Les rares écrits de responsables de la Fédération de France du FLN sont englobés dans leur parcours nationaliste. Mohamed Méchati, Ali Haroun. Omar Boudaoud, livrent, sur des tons différents, des divergences politiques internes entre leur Fédération respective et les instances exécutives du FLN…
Dans « Du PPA au FLN, Mémoires d’un combattant » avec un surtitre « Cinq ans à la tête de la Fédération de France » (Ed. Casbah 2007) , Omar Boudaoud revient sur les événements du 17 octobre 1961 dans la deuxième partie de son ouvrage « La Fédération de France du FLN (1957-1962)« . Il faut rappeler que le comité fédéral de la 3ème organisation de la fédération de France était composé de Saïd Bouaziz, Ali Haroun, Kaddour Ladlani, Abdelkrim Souici et l’auteur, Omar Boudaoud, succédant à la 2ème organisation de Salah Louanchi ayant hérité lui-même de la création de la 1ère Fédération par Mohamed Mechati qui livre un témoignage inédit sur les conditions d’installation de ses premières structures dans son livre témoignage « Parcours d’un militant » (Ed. Chihab, 2009.)
Omar Boudaoud, premier responsable du comité fédéral de la période 1957 – 62 aborde trois facteurs liant l’action du 17 octobre à ses retombées politiques sur les accords d’Evian alors en préparation : la paternité de l’organisation de la marche, la position du GPRA et l’attitude des responsables fédéraux que l’auteur représente vis-à-vis des partis de gauche français, alors que le bureau fédéral a été transféré en Allemagne pour, selon Boudaoud, des raisons sécuritaires.
Abordant le contexte des préparatifs des Accords d’Evian dans lequel était décidé la marche du 17 octobre 61, Omar Boudaoud écrit : « Quelques temps avant que les vraies négociations pour l’indépendance de l’Algérie ne soient entamées (…) Abderrahmane Farès me sollicita pour un contact important.
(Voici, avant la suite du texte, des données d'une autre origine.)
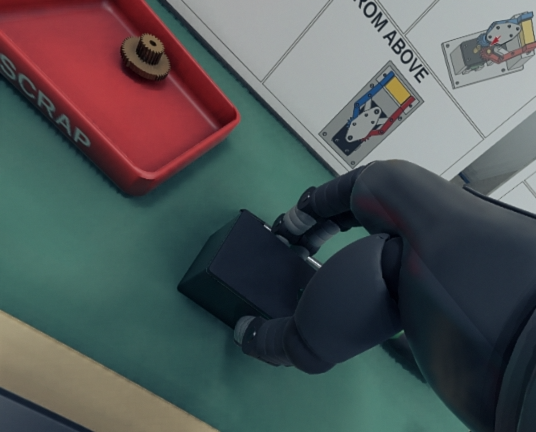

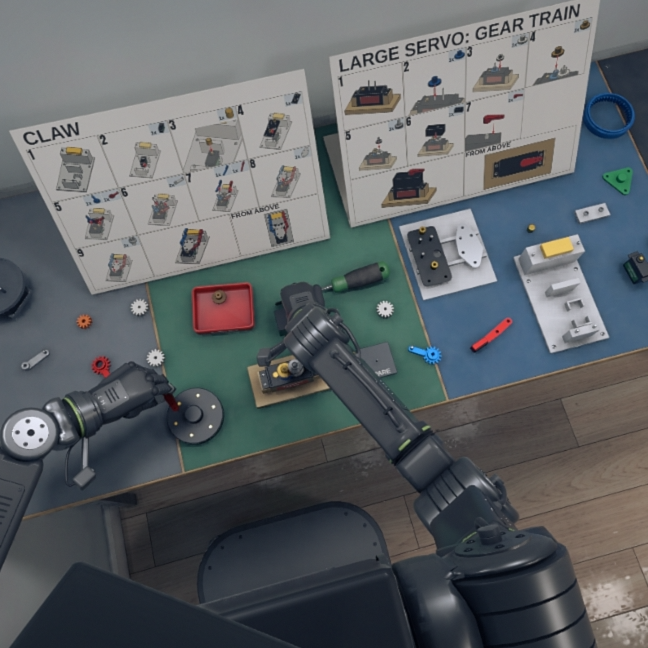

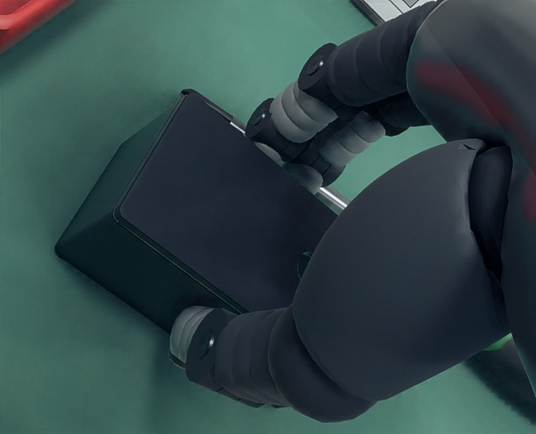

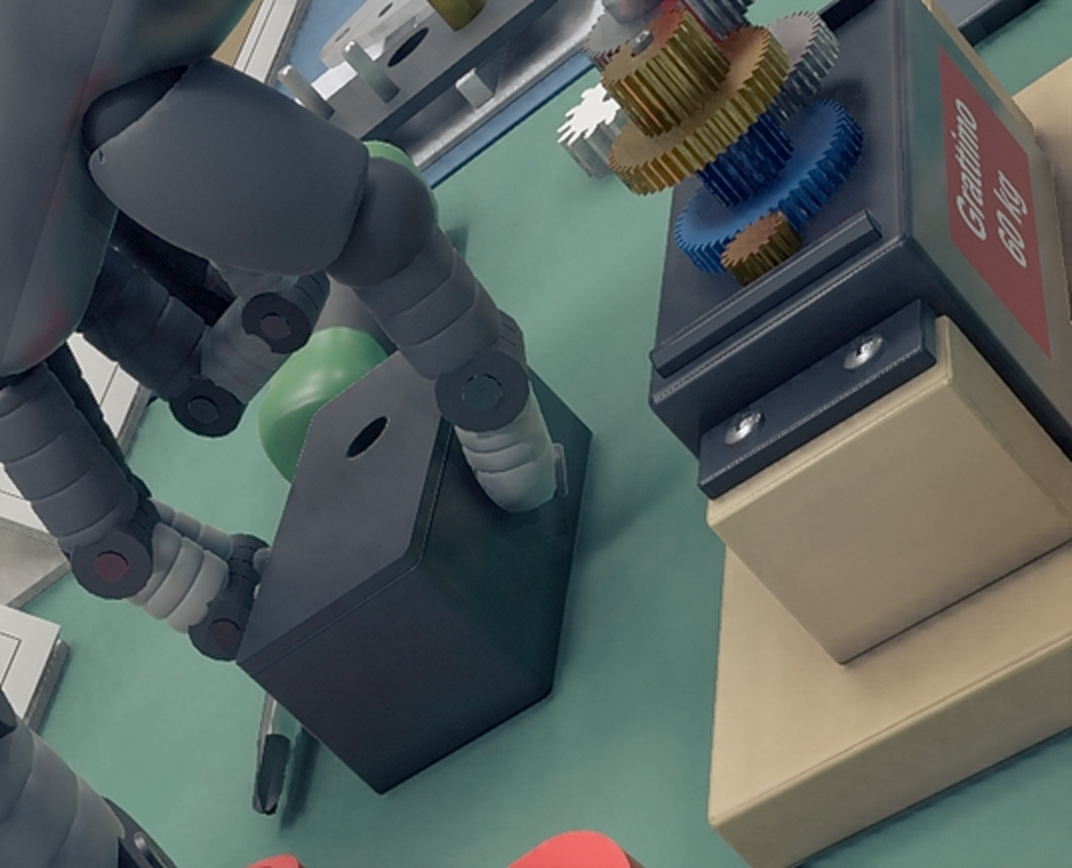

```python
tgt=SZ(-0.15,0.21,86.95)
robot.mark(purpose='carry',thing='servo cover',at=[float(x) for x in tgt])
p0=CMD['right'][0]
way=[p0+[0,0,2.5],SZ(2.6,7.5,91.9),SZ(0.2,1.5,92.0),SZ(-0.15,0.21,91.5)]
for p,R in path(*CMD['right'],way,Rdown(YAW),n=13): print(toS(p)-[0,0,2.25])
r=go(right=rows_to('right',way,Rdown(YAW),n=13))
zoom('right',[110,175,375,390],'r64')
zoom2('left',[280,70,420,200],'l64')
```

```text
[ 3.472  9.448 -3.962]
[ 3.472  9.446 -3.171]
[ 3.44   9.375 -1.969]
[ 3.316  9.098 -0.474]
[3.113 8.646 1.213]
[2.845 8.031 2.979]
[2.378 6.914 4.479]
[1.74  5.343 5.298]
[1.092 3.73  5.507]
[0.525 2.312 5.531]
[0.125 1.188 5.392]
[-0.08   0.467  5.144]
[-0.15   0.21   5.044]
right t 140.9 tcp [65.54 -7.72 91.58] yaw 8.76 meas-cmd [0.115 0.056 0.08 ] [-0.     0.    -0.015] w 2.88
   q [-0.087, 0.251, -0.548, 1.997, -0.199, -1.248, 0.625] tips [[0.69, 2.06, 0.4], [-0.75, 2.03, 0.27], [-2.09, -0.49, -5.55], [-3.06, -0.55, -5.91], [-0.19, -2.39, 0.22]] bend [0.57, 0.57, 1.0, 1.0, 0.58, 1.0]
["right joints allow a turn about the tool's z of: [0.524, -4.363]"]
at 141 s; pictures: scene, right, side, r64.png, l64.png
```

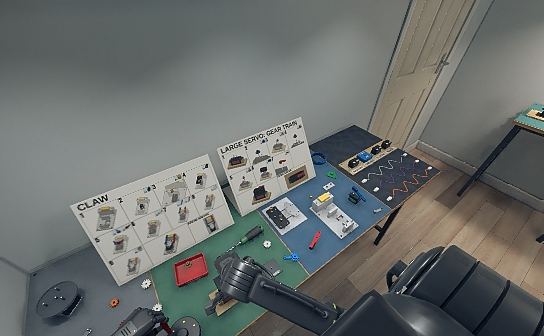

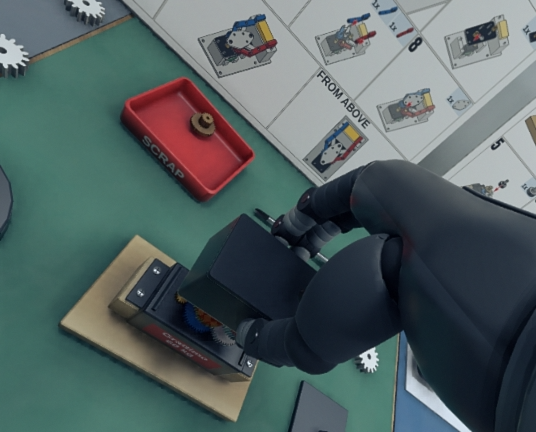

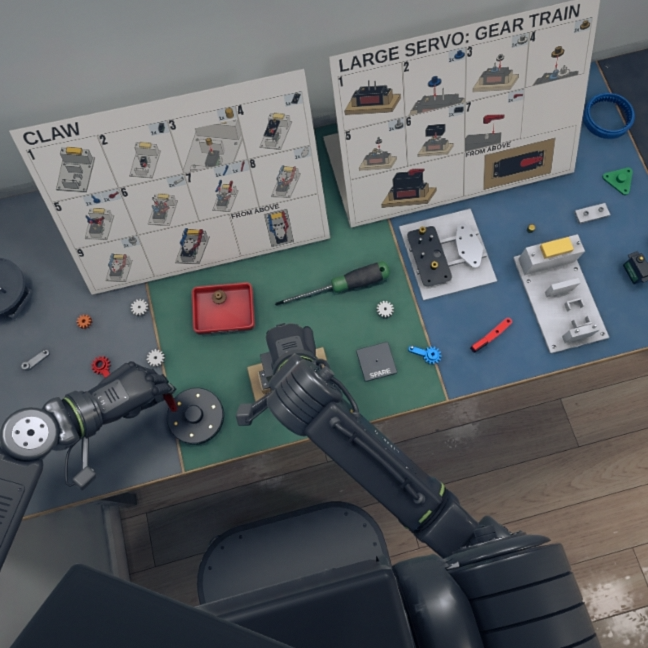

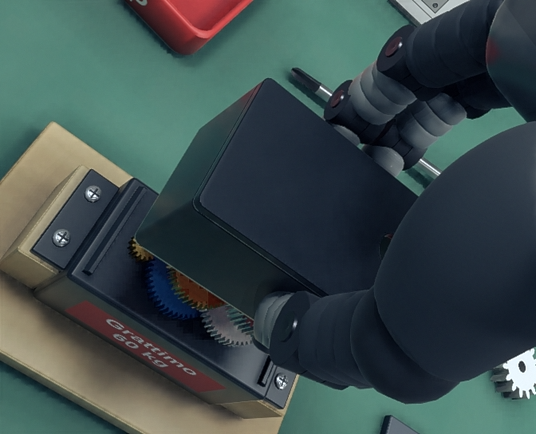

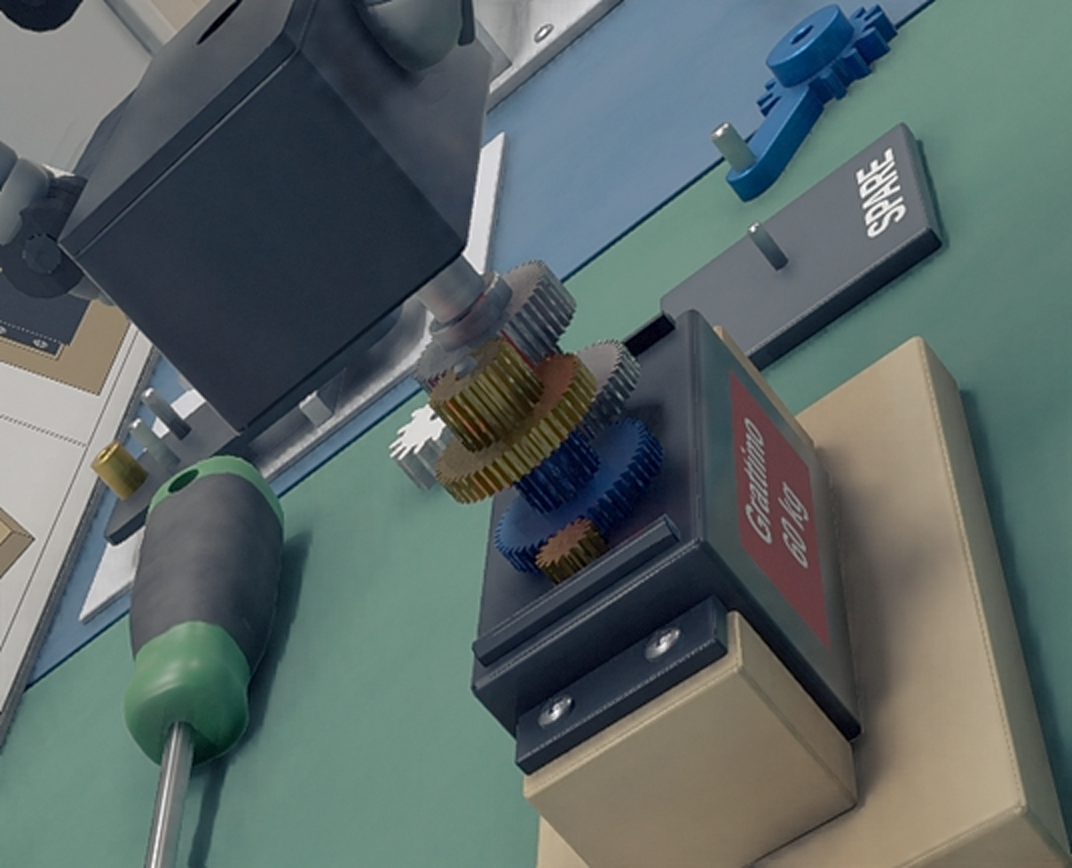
Celui-ci eut lieu à Bruxelles. Il m’informa de la volonté de l’entourage du général de Gaulle de faire aboutir ces négociations pour l’indépendance de l’Algérie si les Algériens le veulent. Afin de faciliter le contact, les responsables au sein du pouvoir français souhaitaient que la Fédération fasse une déclaration à la presse décrétant l’arrêt de toute action armée du FLN en France. Ma réponse fut un +non+ catégorique». Selon l’auteur, ce refus d’abandonner la lutte armée en Métropole pour soi-disant faciliter les négociations d’Evian va accentuer la répression du pouvoir français contre la Fédération : « Ce refus fut une des raisons parmi d’autres pour lesquels Michel Debré, chef du gouvernement et son homme de main, le préfet de Paris, Maurice Papon, et leur courant politique choisirent ce moment précis pour tenter de détruire l’organisation du FLN en France »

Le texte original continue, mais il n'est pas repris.